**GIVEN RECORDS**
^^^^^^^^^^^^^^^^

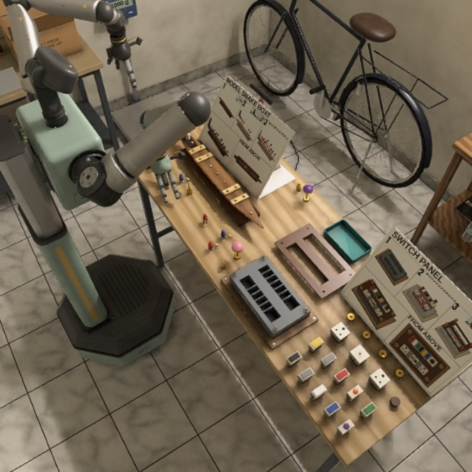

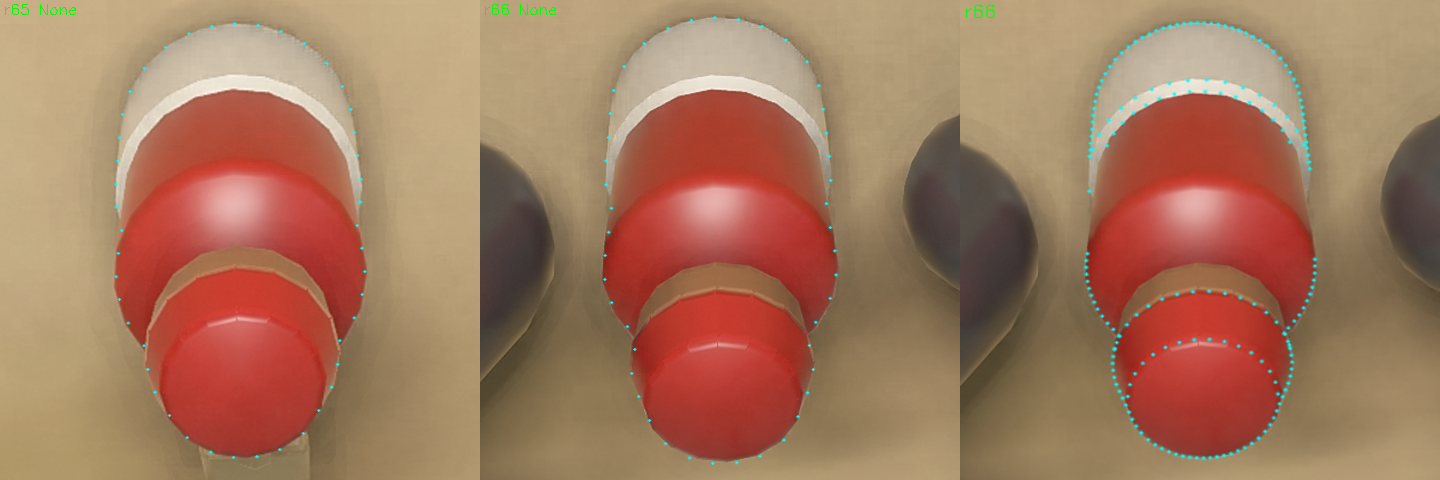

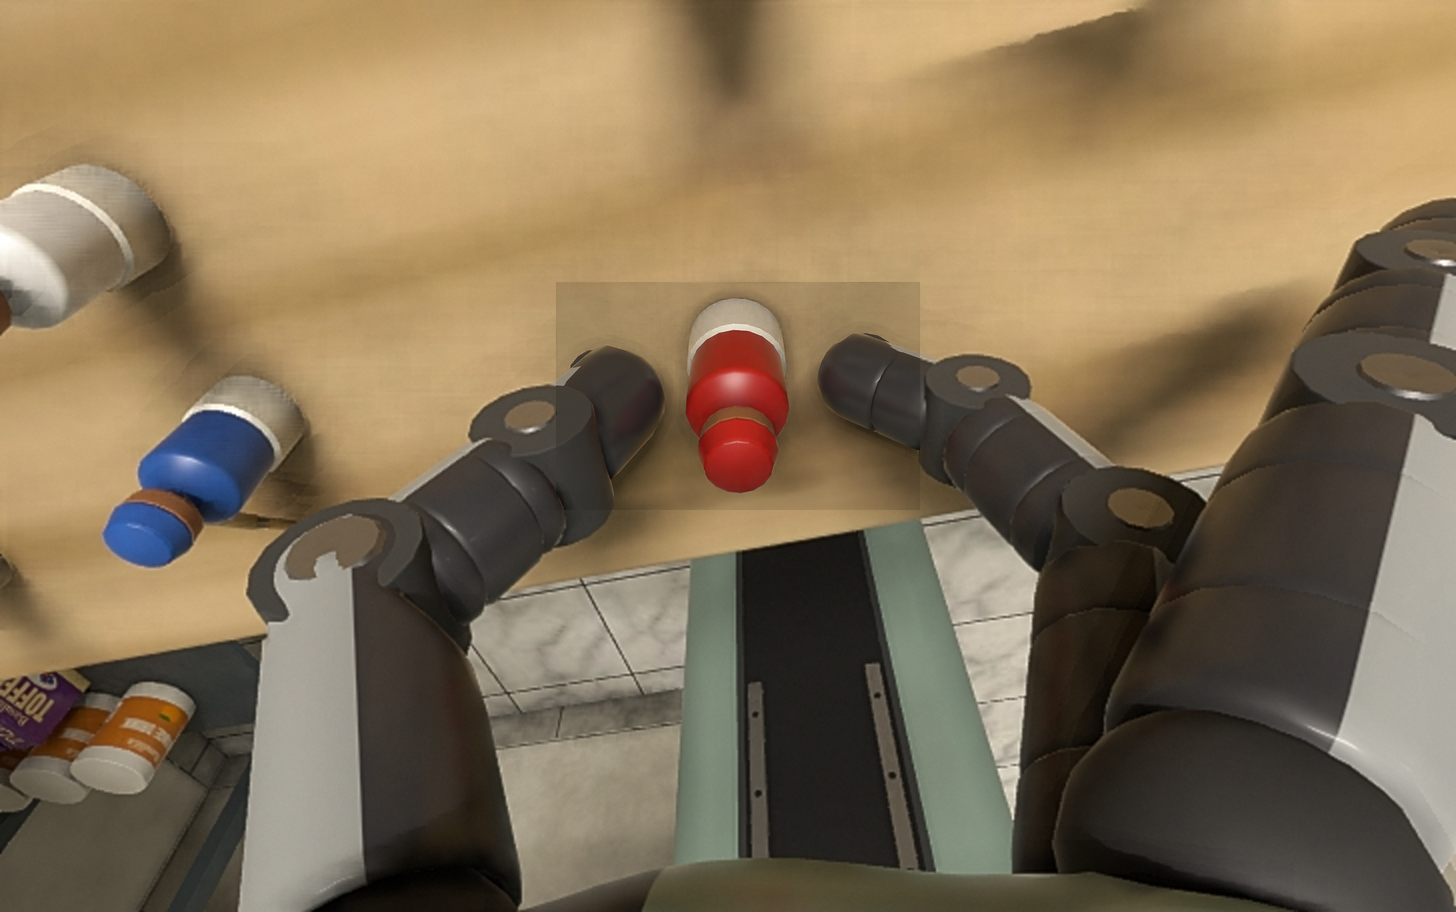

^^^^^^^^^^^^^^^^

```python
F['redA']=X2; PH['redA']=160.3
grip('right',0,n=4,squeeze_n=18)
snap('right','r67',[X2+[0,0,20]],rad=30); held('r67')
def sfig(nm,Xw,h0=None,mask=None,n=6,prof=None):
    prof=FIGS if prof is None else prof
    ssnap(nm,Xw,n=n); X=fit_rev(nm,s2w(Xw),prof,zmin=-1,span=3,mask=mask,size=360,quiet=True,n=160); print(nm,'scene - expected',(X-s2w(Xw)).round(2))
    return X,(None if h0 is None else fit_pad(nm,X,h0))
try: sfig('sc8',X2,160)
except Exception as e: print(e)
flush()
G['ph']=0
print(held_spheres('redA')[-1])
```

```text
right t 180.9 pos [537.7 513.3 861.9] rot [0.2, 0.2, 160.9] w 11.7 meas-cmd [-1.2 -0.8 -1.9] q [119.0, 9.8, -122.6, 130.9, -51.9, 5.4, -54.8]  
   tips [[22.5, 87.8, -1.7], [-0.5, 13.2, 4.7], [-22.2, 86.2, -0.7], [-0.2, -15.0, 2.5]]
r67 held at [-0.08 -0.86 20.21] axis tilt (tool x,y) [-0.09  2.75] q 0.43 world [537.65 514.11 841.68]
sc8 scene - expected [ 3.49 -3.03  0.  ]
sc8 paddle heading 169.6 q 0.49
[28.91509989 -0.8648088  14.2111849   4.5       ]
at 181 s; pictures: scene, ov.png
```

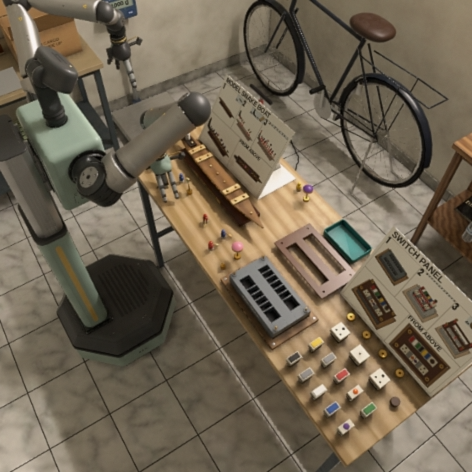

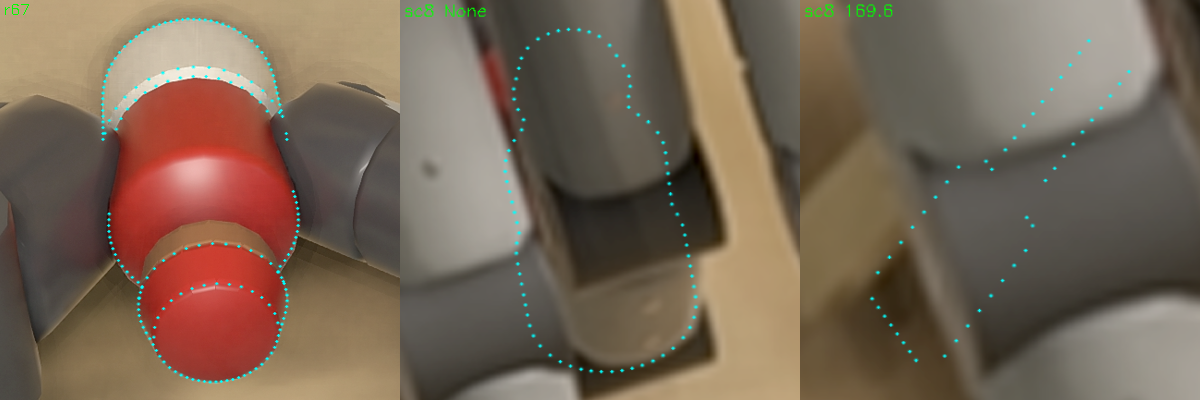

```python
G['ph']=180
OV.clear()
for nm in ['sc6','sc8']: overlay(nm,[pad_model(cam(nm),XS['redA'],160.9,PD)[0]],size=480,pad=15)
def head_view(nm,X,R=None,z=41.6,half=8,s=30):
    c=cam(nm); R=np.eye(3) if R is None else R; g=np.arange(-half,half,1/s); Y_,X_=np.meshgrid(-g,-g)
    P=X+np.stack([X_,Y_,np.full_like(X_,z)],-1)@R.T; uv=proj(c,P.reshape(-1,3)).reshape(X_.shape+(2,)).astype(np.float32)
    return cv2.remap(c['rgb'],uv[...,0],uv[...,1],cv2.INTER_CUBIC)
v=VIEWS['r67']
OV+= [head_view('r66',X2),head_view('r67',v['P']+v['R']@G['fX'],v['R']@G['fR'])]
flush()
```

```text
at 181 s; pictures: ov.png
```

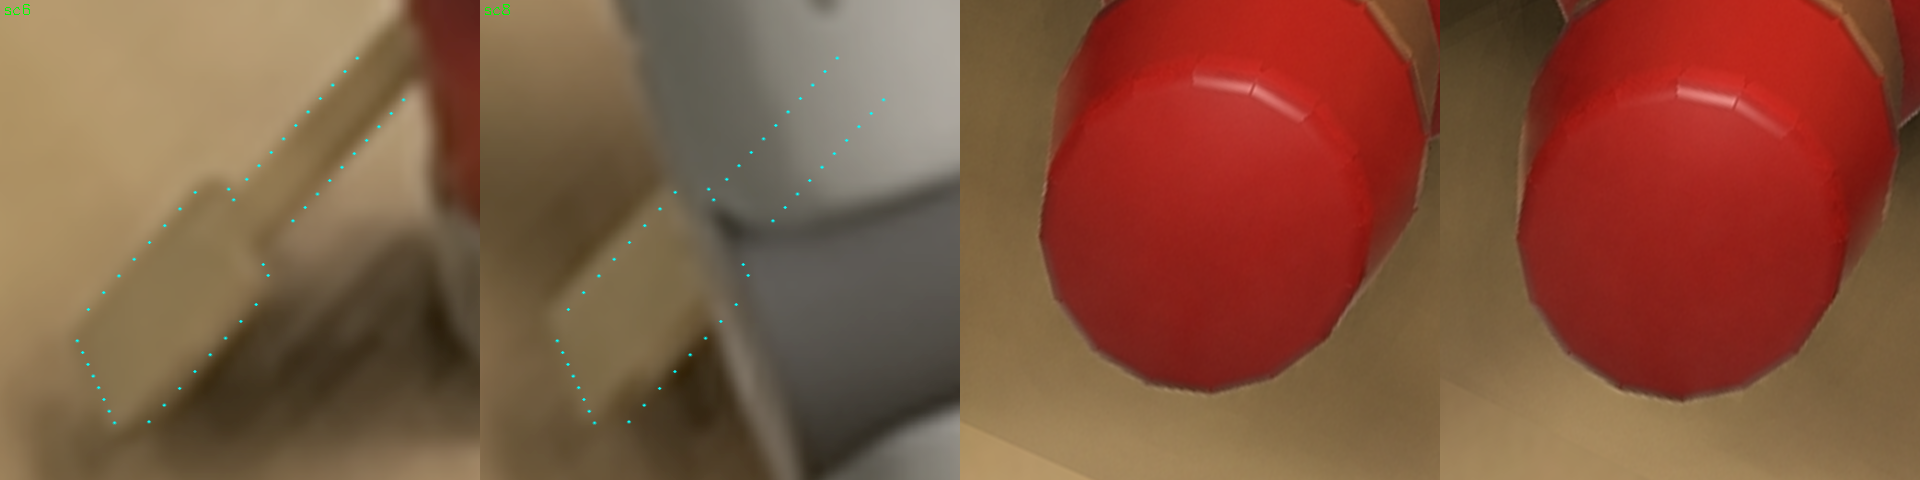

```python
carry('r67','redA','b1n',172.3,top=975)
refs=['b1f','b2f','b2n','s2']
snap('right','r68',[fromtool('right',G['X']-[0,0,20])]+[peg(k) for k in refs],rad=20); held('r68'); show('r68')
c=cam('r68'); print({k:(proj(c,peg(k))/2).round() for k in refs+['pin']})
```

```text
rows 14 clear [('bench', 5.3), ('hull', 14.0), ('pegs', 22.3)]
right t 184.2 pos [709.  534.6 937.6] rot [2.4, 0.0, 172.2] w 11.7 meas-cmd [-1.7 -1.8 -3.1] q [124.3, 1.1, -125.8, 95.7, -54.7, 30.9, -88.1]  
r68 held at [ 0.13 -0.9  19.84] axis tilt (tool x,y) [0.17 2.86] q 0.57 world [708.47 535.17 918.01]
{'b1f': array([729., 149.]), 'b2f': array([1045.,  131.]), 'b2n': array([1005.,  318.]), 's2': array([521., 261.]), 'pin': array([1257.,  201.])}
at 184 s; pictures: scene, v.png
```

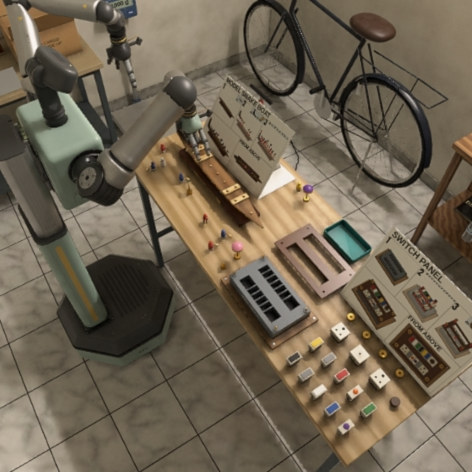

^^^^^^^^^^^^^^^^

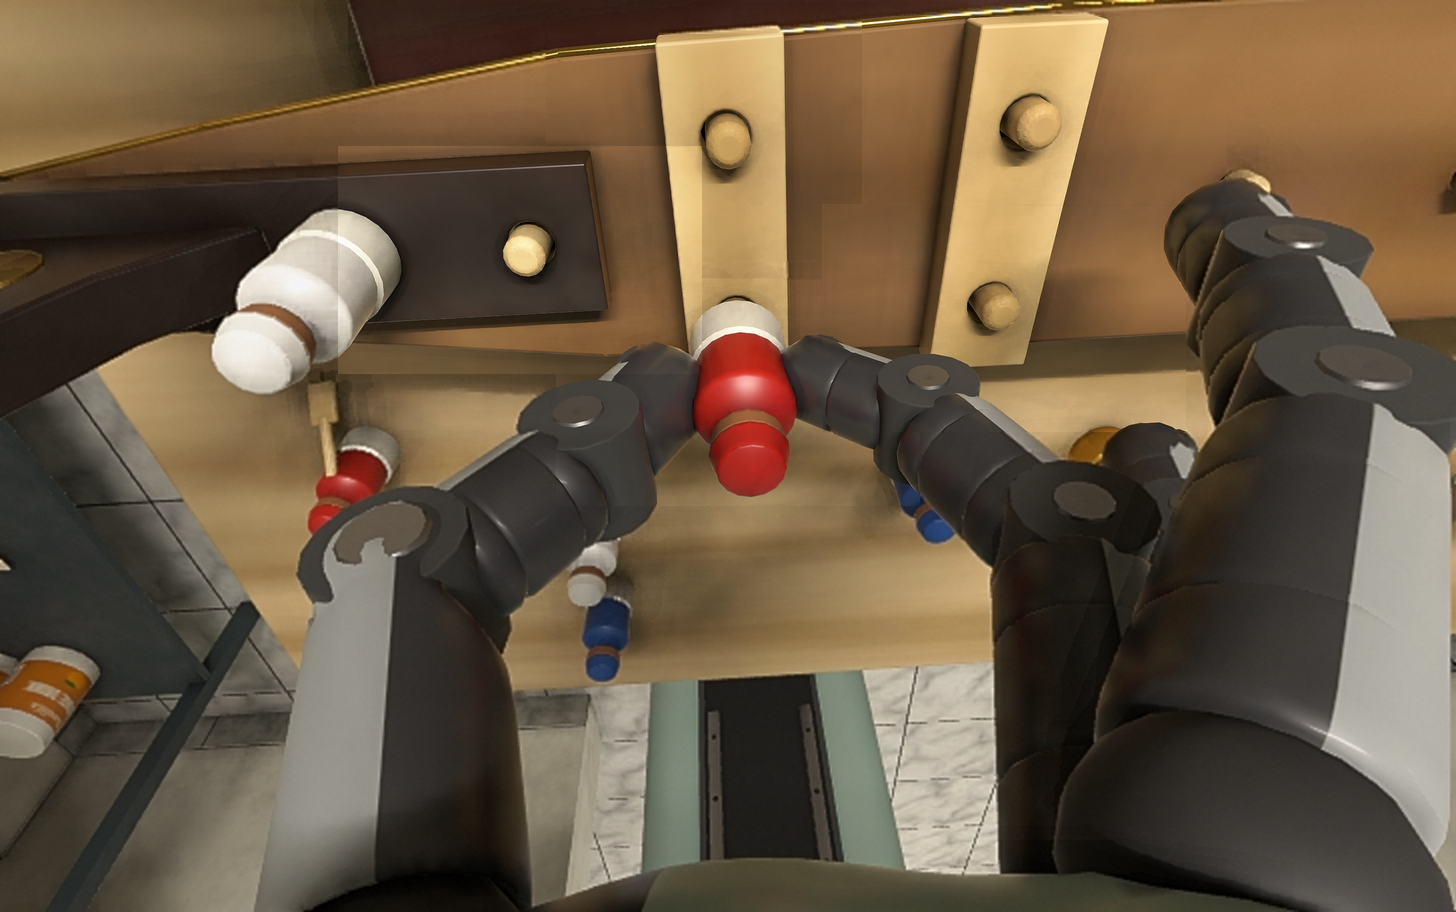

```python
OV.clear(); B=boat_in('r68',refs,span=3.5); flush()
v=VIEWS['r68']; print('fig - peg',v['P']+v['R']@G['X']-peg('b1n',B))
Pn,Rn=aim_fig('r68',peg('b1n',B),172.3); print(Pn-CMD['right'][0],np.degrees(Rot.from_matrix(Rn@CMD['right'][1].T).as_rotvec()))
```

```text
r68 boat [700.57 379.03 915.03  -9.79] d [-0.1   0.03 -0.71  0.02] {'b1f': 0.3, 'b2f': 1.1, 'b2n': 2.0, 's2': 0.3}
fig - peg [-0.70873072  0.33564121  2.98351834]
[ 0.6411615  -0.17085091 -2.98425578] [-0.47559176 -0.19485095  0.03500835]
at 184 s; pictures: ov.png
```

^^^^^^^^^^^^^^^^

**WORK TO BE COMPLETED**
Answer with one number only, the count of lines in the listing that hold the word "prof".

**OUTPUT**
3